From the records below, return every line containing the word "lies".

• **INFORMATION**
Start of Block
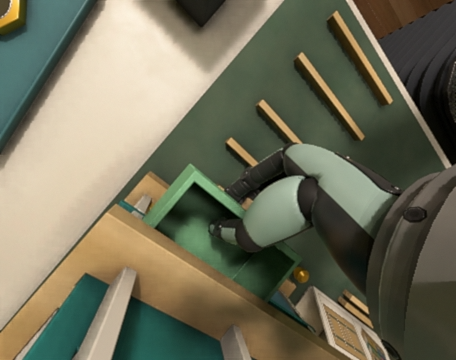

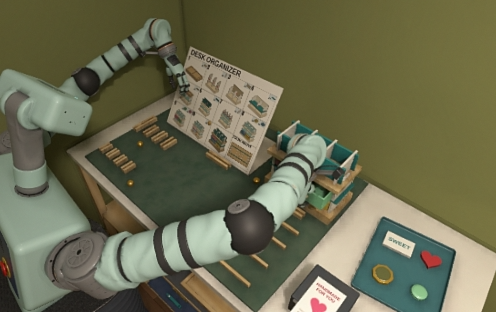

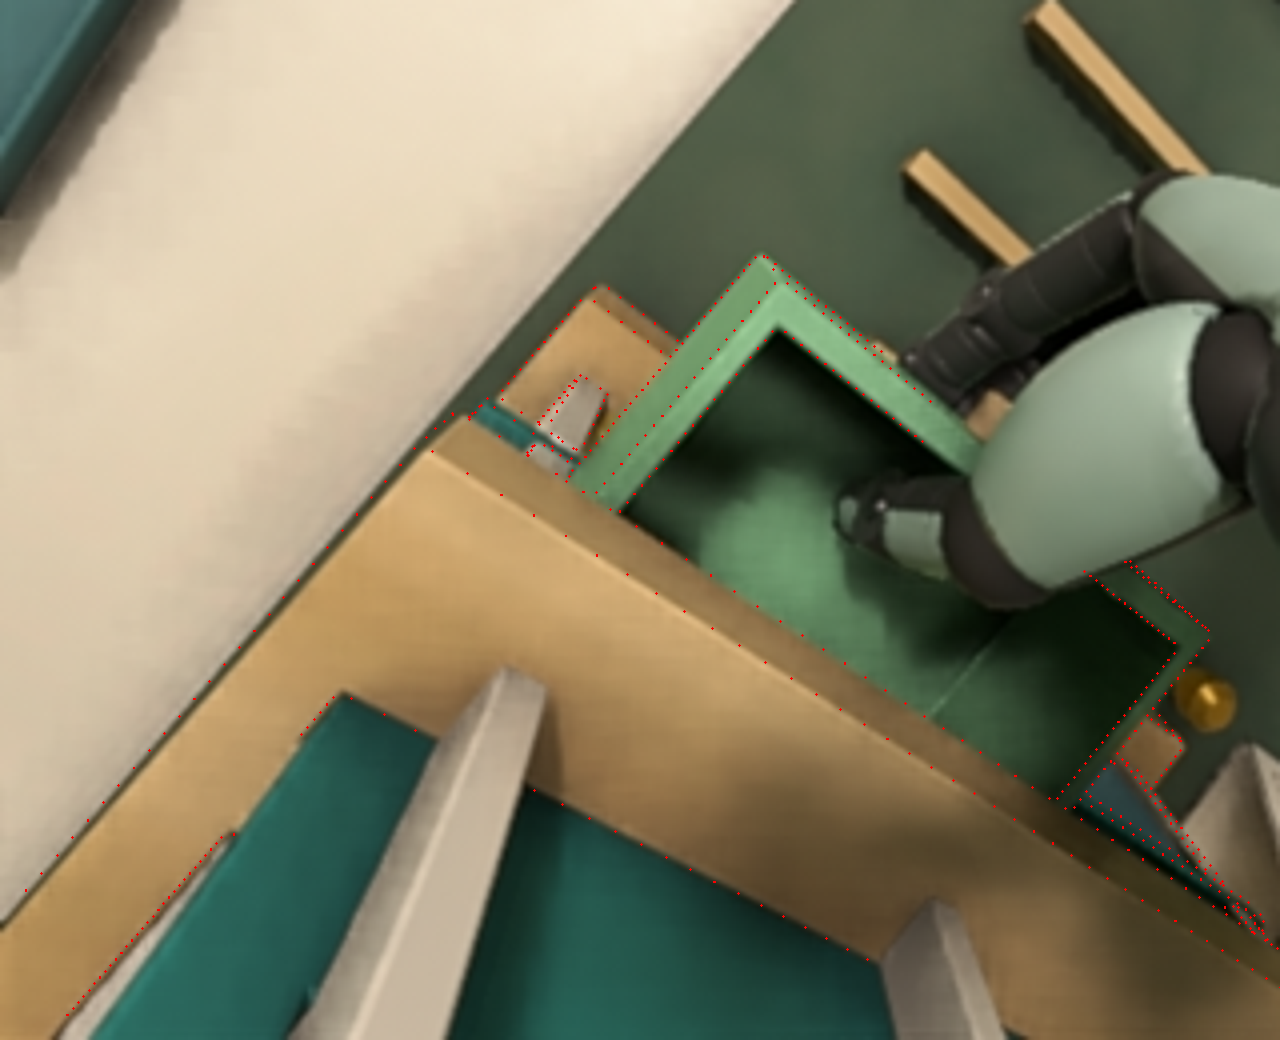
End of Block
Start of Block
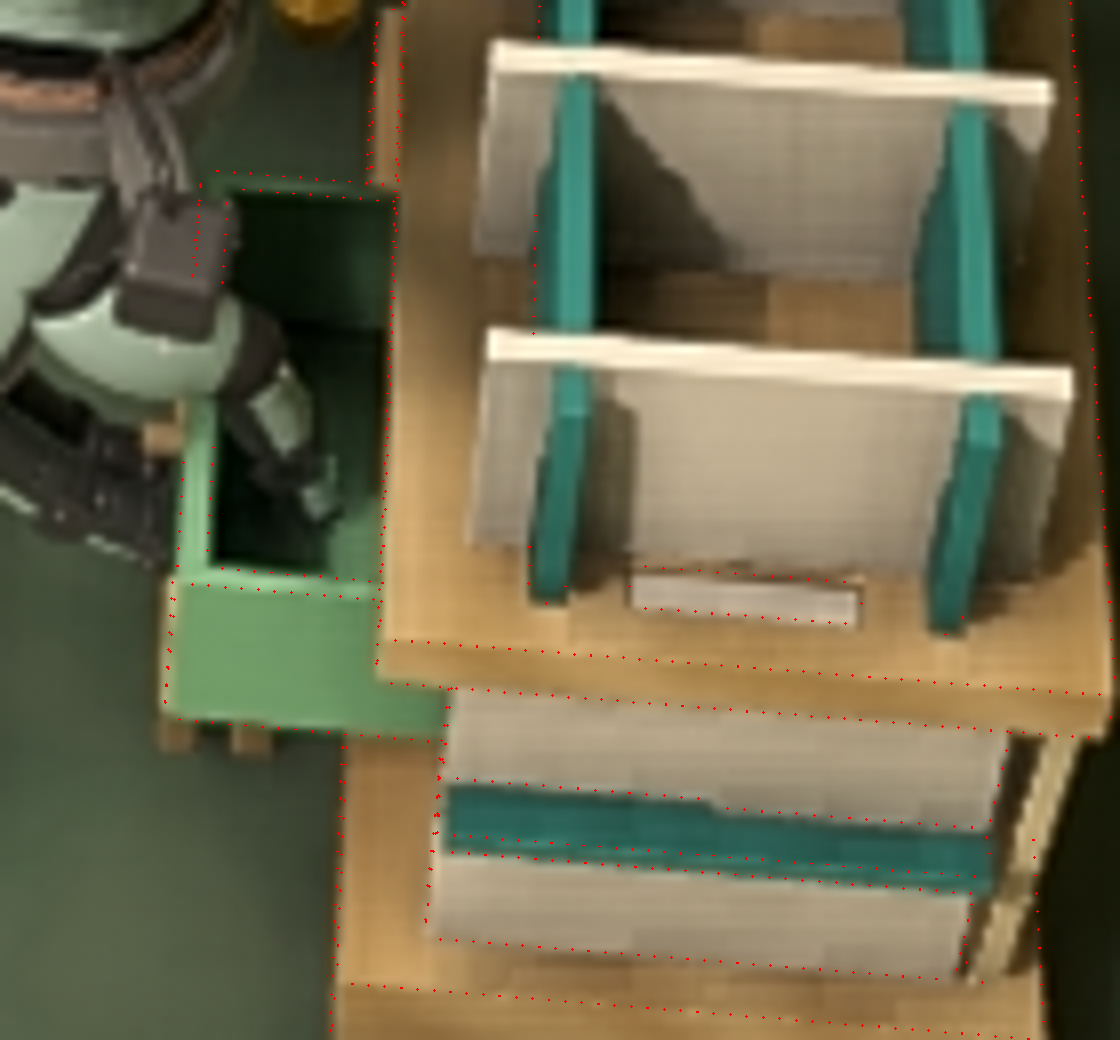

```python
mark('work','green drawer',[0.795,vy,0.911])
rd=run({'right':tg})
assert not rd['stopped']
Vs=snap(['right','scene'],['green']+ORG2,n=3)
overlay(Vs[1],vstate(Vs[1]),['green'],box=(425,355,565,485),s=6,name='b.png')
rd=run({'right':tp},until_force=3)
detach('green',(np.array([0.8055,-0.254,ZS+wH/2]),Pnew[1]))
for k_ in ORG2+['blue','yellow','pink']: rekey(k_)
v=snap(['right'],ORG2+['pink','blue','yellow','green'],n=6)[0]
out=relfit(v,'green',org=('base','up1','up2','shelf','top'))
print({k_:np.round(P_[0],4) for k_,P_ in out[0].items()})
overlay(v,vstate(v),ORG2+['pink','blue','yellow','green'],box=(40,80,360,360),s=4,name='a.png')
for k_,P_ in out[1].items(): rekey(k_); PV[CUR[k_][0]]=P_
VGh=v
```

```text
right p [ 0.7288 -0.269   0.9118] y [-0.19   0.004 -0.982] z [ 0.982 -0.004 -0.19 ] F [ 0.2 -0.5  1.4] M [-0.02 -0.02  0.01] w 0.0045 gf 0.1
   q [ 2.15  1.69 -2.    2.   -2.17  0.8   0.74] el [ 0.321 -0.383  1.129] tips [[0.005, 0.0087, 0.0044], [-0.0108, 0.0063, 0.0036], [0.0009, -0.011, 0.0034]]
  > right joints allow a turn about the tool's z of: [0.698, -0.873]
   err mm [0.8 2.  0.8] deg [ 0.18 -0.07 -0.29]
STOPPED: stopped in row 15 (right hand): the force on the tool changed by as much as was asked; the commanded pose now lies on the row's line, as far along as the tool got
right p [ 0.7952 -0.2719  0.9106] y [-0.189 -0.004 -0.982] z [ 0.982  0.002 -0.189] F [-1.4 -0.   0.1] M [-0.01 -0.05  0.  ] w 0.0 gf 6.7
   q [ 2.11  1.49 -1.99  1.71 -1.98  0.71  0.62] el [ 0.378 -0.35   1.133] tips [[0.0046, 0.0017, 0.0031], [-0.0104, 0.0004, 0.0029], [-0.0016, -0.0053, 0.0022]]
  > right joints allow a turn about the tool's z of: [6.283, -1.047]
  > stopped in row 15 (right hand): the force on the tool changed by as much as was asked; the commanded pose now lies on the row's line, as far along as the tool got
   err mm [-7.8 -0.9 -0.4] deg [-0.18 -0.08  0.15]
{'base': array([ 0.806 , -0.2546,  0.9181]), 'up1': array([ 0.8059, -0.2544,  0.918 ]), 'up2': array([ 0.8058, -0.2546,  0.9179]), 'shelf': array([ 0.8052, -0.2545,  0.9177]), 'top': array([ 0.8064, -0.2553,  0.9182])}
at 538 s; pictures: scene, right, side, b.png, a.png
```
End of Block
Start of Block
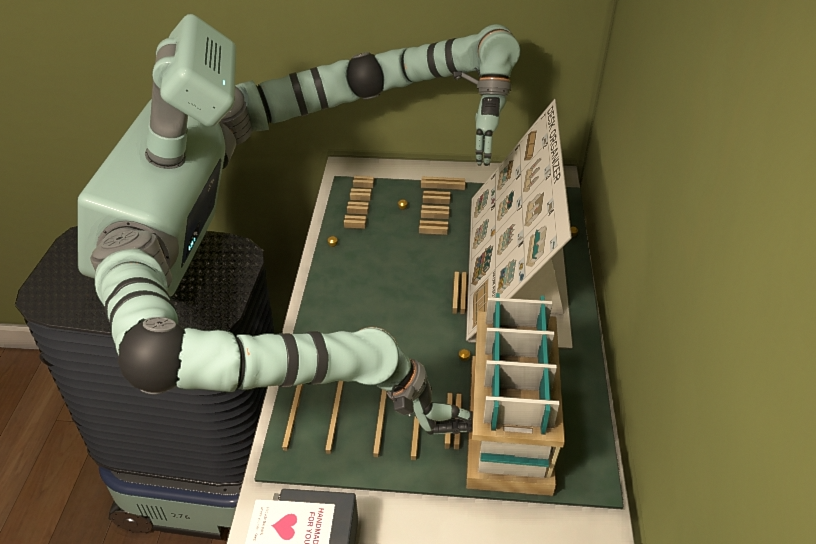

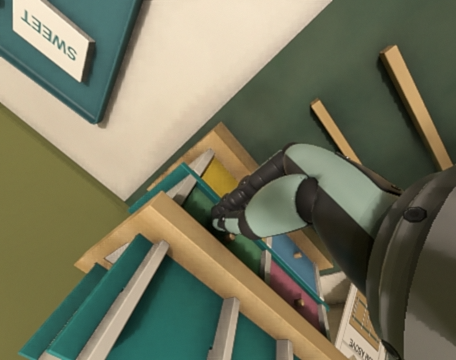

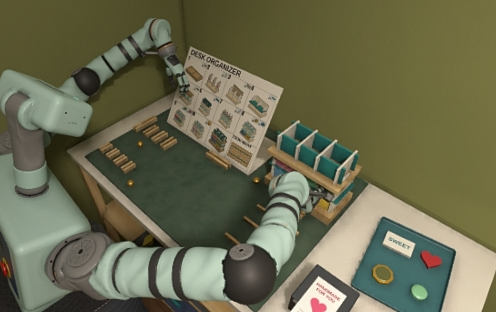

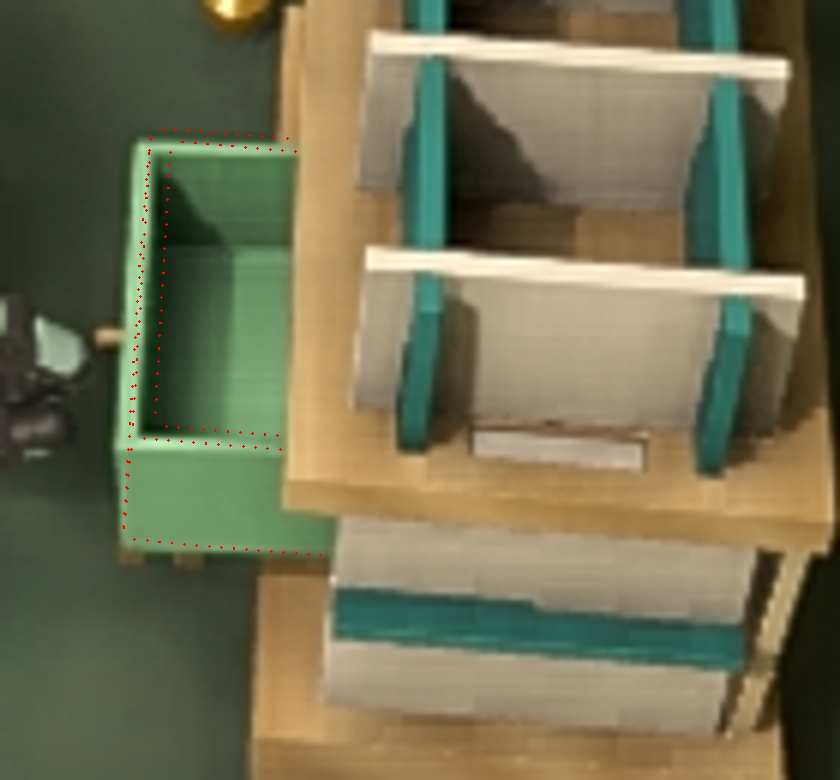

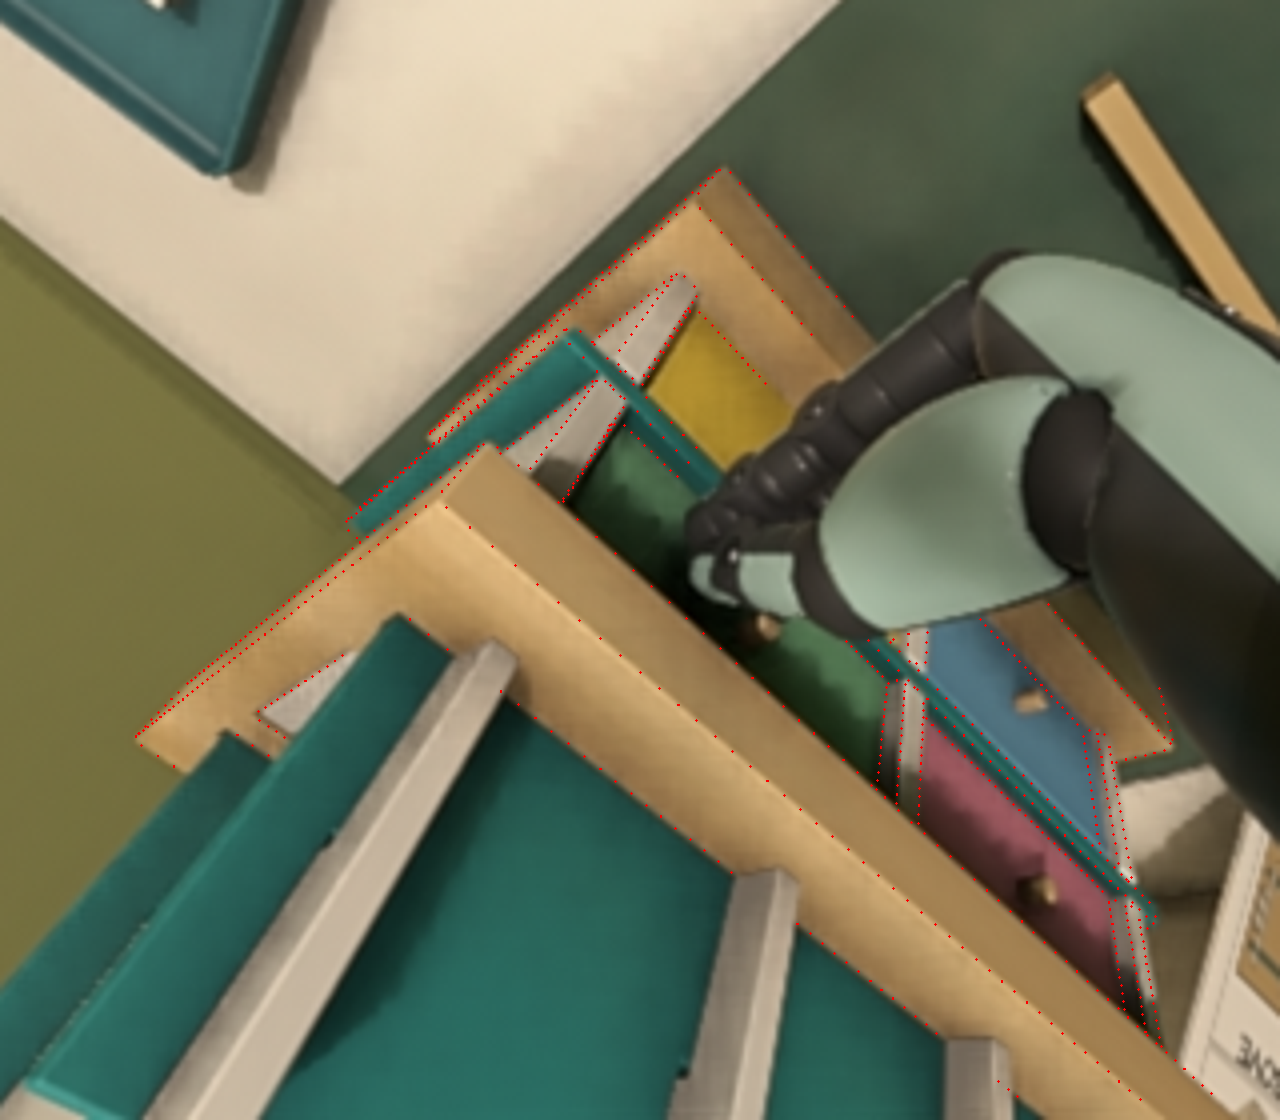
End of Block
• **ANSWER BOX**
STOPPED: stopped in row 15 (right hand): the force on the tool changed by as much as was asked; the commanded pose now lies on the row's line, as far along as the tool got
  > stopped in row 15 (right hand): the force on the tool changed by as much as was asked; the commanded pose now lies on the row's line, as far along as the tool got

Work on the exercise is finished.